Wilbertomorpha

Scientific classification
- Domain: Eukaryota
- (unranked): SAR
- (unranked): Alveolata
- Phylum: Ciliophora
- Class: Karyorelictea
- Order: incertae sedis
- Family: Wilbertomorphidae Xu Y., Li J., Song W., et Warren A., 2013
- Genus: Wilbertomorpha Xu, Li, Song & Warren, 2013
- Species: W. colpoda
- Binomial name: Wilbertomorpha colpoda Xu, Li, Song & Warren, 2013

= Wilbertomorpha =

Family of single-celled organisms

Wilbertomorphidae is a family of karyorelictean ciliates. The family is monotypic, because it contains a single genus Wilbertomorpha with a single known species, Wilbertomorpha colpoda.

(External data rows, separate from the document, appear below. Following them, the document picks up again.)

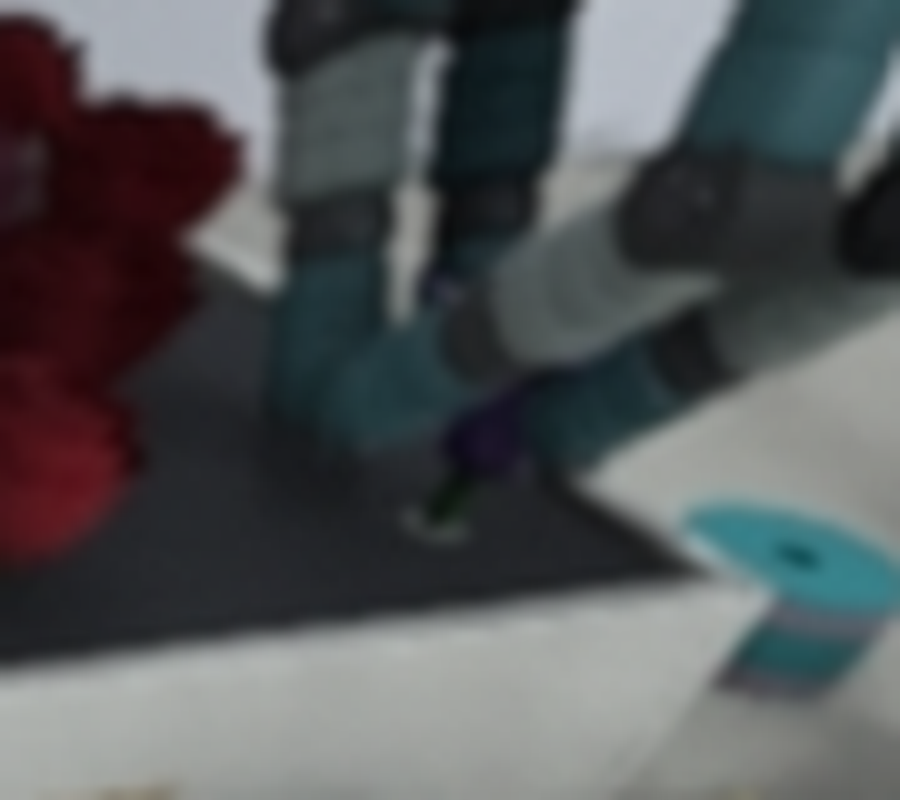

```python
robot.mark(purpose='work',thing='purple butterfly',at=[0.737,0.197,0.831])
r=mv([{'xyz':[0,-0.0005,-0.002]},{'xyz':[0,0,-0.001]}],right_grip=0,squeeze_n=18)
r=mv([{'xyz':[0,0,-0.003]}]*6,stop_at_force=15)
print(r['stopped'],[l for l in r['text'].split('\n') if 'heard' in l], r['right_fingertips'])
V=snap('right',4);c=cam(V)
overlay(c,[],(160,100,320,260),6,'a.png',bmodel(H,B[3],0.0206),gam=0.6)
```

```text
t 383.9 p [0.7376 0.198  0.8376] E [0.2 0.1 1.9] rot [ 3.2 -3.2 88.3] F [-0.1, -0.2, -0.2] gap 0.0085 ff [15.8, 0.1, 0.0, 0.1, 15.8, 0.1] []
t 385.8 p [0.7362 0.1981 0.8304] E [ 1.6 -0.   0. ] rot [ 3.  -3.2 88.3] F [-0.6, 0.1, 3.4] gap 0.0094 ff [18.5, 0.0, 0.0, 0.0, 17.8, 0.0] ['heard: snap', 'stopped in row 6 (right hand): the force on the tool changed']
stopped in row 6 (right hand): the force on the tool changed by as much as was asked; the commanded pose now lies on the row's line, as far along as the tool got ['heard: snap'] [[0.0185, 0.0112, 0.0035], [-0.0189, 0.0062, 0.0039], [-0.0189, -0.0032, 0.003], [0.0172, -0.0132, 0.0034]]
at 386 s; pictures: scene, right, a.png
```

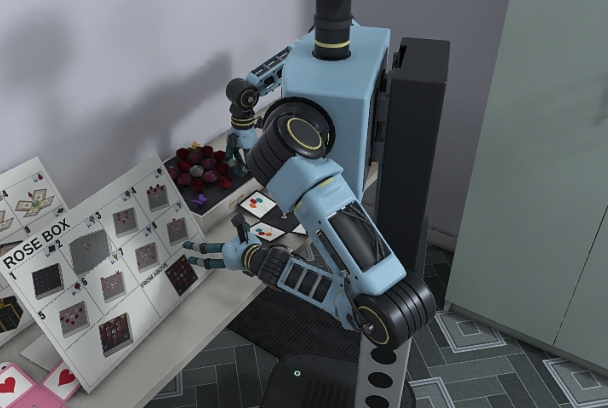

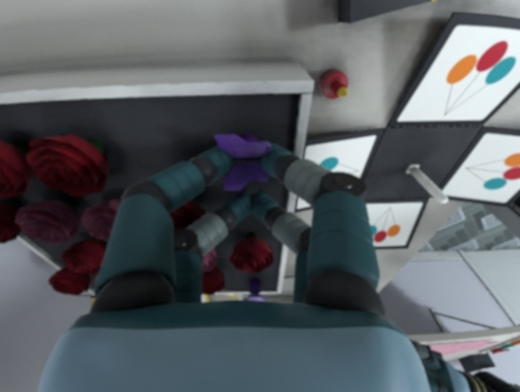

Like most karyorelicteans, Wilbertomorpha lives in the marine interstitial habitat, between sediment grains. The cells are oval-shaped and about 45 μm long by 15 μm wide. Its distinctive features are a reduced oral apparatus ("mouth") and colorless granules of different shapes (rod-, cross-, and oval-shaped) in the cortex of the cell. Its phylogenetic relationship to other families of karyorelictean ciliates is unclear, because its morphology (ciliature) most closely resembles the order Loxodida, whereas molecular phylogenetics places it closer to the family Geleiidae. It was first collected from a beach at Qingdao, China. The name Wilbertomorpha was coined in honor of the German ciliatologist Norbert Wilbert.